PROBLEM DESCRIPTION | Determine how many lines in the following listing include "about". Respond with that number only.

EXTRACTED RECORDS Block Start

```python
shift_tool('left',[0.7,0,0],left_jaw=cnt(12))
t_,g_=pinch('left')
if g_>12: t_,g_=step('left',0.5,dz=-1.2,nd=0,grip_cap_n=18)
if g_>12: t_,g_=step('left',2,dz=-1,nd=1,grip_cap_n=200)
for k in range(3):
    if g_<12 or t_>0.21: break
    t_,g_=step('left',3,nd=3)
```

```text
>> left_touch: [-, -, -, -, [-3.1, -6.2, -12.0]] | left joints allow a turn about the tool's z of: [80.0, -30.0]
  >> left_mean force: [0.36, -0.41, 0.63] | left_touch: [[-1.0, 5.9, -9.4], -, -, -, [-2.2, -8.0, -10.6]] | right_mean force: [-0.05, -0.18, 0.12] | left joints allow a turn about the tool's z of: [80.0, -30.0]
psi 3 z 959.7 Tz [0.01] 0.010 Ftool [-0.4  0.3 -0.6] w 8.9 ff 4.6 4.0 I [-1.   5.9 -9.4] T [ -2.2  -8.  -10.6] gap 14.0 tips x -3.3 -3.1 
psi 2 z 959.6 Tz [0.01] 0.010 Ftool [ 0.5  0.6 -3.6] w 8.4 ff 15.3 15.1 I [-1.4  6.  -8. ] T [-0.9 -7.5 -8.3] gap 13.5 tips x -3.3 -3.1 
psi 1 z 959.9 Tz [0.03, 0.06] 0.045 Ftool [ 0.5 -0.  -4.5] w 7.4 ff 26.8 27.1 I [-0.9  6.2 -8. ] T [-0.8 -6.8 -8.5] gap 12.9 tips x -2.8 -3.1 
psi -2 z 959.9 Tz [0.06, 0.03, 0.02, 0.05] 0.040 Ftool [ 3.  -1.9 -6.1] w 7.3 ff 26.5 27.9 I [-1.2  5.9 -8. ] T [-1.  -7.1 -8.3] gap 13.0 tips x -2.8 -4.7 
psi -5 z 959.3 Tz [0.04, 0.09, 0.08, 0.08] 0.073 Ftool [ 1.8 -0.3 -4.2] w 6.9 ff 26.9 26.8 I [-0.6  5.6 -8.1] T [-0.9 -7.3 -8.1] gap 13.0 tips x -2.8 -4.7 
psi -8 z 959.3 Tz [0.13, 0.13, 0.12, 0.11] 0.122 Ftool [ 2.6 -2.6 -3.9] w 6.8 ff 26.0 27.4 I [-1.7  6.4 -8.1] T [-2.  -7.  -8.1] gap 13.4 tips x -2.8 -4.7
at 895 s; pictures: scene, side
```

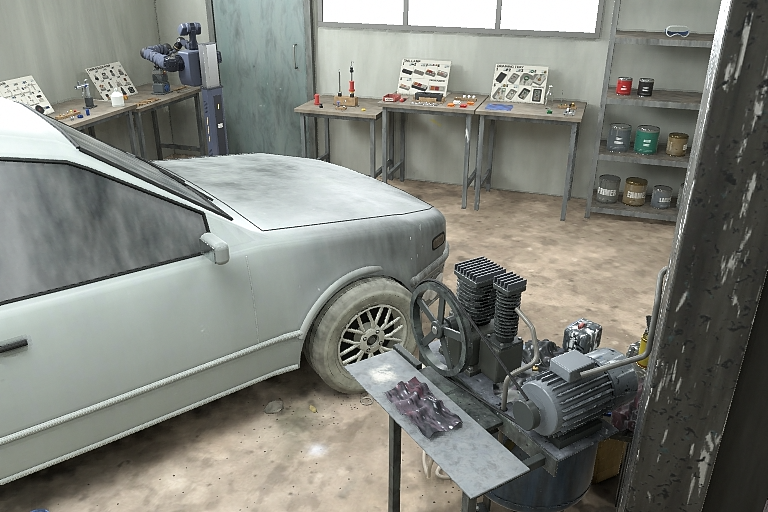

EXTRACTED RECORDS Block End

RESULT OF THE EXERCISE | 2